A esta altura de los acontecimientos, vale la sentencia: el Cacique Medina lo hizo. ¿Qué? Salvar a Estudiantes de lo que podía ser un derrumbe lógico y natural, por la salida inesperada del DT que estuvo casi tres años en el cargo y que se convirtió, con cinco títulos, en el segundo más ganador de la historia del club. Y todo eso, con el campeonato ya arrancado y el plantel definido. Por eso, el técnico uruguayo lo hizo, en definitiva. Tomó un barco que podía perder su rumbo y no sólo lo mantuvo a flote en altamar, sino que lo llevó rápidamente a destino, al menos en uno de sus principales objetivos.
Los números ayudan a la causa, pero en definitiva, hoy parece más importante lo abstracto que lo comprobable desde las estadísticas. En diez partidos con Medina al mando, Estudiantes ganó seis, empató uno y perdió tres, aunque más allá de la campaña en sí, lo que logró el DT es más que eso: bancó el impacto anímico (en el grupo y en la gente) de la salida de Domínguez, supo meterse en el plantel rápidamente con sus forma de ser y sus métodos, no provocó un cambio abrupto en el camino futbolístico recorrido (aun sin poner el piloto automático, porque su mano ya se nota) y, lo dicho, cumplió con las misiones más inmediatas: posicionar al equipo en el Grupo A de la Copa y clasificarse a los playoffs.
El pasaje anticipado a los octavos del Apertura también hay que contarlo como un plus de su gestión. Porque el Pincha viene de meterse por la ventana en los últimos dos torneos, más allá del desenlace glorioso del Clausura. Y no tener que depender de otros resultados ya es un avance que él mismo construyó desde su debut ante Newell’s y a pesar de las derrotas contra Vélez, Lanús y San Lorenzo que, vale decirlo, fueron todas ajustadas y hasta injustas (en los tres casos su equipo mereció al menos el empate).

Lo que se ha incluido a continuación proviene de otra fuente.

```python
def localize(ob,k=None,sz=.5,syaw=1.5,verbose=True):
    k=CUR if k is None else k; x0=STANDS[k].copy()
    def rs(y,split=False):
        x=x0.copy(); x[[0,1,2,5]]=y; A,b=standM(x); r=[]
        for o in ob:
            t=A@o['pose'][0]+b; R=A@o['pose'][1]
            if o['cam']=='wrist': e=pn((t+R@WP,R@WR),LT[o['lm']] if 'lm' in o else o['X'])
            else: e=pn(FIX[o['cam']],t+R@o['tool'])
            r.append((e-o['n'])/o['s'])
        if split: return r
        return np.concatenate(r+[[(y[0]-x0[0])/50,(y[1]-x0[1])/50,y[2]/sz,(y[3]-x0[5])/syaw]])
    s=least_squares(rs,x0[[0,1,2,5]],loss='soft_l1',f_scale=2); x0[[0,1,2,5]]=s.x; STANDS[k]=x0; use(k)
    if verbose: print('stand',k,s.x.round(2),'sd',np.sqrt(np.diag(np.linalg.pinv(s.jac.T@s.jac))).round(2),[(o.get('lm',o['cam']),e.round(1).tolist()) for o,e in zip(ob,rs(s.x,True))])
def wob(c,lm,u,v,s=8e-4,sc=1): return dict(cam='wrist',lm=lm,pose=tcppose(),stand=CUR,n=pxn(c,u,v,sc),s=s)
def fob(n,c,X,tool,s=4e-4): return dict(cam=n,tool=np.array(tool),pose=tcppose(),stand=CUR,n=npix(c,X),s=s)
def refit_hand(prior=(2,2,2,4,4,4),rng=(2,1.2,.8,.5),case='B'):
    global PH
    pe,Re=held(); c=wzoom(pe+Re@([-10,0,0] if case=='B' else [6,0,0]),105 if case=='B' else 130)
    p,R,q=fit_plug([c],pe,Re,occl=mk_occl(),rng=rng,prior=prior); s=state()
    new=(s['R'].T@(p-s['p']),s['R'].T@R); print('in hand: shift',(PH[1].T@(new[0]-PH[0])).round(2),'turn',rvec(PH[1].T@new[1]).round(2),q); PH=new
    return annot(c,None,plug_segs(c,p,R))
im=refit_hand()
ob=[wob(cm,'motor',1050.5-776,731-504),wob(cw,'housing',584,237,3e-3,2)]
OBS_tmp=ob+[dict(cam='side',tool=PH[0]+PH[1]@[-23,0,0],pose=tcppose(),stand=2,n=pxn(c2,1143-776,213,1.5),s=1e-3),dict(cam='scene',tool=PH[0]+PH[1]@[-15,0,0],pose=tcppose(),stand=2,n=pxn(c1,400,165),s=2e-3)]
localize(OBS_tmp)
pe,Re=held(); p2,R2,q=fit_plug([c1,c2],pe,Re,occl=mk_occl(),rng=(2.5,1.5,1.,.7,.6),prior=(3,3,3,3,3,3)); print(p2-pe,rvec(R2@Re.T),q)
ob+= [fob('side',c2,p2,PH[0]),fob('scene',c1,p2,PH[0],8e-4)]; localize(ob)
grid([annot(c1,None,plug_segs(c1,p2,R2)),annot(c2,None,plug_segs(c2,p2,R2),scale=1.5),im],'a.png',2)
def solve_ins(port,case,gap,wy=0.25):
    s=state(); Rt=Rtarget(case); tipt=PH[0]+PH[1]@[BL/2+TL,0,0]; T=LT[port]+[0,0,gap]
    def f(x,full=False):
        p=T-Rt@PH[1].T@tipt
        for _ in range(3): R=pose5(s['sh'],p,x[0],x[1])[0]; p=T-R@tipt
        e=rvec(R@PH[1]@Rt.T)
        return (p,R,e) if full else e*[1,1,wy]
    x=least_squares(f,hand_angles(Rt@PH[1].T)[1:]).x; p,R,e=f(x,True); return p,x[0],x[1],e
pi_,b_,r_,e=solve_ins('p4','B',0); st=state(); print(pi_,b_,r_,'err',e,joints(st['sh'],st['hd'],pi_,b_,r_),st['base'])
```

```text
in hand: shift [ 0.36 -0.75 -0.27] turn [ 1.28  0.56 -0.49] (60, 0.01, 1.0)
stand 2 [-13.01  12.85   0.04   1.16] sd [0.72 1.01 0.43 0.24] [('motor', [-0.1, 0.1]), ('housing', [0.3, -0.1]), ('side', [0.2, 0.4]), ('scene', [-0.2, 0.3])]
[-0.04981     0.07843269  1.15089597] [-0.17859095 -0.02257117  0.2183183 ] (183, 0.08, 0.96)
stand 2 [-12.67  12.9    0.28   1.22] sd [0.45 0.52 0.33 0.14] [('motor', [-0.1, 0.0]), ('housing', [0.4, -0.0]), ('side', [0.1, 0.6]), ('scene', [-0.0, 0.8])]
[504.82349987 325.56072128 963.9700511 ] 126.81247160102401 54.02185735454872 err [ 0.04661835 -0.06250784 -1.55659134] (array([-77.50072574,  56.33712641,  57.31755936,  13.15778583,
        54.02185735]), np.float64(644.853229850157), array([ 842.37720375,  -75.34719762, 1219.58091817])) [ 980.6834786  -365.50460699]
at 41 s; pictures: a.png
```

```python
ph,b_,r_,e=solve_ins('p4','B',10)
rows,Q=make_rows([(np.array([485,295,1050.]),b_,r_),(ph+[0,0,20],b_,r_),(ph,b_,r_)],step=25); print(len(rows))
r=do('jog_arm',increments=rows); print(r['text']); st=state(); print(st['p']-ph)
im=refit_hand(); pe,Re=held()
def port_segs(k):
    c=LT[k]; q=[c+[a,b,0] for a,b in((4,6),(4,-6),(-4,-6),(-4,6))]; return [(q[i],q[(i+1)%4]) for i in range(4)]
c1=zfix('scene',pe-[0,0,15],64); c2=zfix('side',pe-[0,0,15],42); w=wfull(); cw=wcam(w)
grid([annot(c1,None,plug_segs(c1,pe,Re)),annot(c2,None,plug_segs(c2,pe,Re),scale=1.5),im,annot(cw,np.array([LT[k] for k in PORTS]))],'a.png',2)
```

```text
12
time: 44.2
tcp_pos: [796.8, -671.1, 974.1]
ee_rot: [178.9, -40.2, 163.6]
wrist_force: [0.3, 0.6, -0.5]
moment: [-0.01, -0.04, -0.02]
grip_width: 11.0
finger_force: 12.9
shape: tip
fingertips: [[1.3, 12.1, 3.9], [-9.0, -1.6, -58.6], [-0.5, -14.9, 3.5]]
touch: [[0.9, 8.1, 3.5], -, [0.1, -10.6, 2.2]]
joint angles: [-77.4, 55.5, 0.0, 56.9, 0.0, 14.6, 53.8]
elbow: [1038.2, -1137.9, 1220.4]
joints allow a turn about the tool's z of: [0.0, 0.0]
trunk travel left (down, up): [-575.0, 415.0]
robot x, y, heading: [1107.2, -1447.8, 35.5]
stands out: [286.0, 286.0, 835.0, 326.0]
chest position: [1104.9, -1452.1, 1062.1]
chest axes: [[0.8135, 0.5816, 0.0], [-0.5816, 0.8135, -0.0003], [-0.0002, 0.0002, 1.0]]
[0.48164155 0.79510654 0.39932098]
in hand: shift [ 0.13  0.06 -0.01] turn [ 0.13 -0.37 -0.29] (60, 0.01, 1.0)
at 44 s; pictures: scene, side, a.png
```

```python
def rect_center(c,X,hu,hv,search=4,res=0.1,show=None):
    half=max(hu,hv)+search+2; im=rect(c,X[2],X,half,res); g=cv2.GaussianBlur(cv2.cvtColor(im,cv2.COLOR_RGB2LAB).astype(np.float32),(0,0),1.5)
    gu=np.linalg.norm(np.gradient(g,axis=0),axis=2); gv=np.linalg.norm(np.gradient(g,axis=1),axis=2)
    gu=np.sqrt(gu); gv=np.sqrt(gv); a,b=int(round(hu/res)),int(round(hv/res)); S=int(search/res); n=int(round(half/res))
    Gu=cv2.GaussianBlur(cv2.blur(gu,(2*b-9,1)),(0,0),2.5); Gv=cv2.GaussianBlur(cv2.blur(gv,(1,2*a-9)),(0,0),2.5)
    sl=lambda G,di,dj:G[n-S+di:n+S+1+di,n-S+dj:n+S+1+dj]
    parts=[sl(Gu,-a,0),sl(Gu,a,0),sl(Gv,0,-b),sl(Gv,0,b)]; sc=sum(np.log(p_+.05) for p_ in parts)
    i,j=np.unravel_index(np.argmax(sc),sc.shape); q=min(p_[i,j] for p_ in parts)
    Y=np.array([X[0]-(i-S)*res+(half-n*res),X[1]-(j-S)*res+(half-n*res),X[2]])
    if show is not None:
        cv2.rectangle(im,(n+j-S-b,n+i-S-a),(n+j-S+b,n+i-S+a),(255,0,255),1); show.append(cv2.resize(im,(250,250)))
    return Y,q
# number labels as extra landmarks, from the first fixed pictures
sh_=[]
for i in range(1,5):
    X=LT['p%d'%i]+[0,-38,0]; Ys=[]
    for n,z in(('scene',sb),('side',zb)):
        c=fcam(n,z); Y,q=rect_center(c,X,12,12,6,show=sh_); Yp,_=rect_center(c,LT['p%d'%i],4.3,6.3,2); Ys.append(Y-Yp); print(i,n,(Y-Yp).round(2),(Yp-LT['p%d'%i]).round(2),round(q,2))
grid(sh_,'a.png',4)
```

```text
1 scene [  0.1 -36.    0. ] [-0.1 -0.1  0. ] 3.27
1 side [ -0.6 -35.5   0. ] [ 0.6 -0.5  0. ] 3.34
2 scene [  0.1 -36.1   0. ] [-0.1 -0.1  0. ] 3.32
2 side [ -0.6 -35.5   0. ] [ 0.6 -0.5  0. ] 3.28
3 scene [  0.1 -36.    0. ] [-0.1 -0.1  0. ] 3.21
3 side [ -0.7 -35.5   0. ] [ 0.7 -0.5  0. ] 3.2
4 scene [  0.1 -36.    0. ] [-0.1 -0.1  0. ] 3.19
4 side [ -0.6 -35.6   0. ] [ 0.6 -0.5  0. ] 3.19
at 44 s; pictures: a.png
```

Hoy, más allá de que todavía el equipo necesita varios ajustes y de que por momentos luce inestable en su juego, el Pincha goza de buena salud deportiva: sigue sosteniendo una buena solidez respaldada también en el gran nivel de Muslera, gana por peso específico de equipo y suma tres victorias al hilo contando todas las competencias (o cinco en siete partidos), lo cual marca su buen presente. Como fuera, el DT uruguayo, que al principio era mirado de reojo, estuvo a la altura del campeón y del club.
El valor agregado de sus conferencias
Además de lo que generó en el plano futbolístico, y del buen impacto en las entrañas del Country Club de City Bell, las conferencias del Cacique Medina también aportaron un diferencial: un técnico da explicaciones terrenales en los post partidos, siempre cercano de la visión de los hinchas y ajustado al desarrollo de los hechos.

En efecto, sus análisis de partidos van de la mano con lo que se ve y no con esas explicaciones extrañas que suelen dar muchos entrenadores “modernos” sobre el desarrollo del juego y que a veces, en la derrotas, preocupan muchísimo más que el rendimiento o el resultado adverso. Por ahora, en eso, Estudiantes también sumó un técnico sensato en sus palabras, criterioso al declarar y abierto al debate. No es poco, claro que no.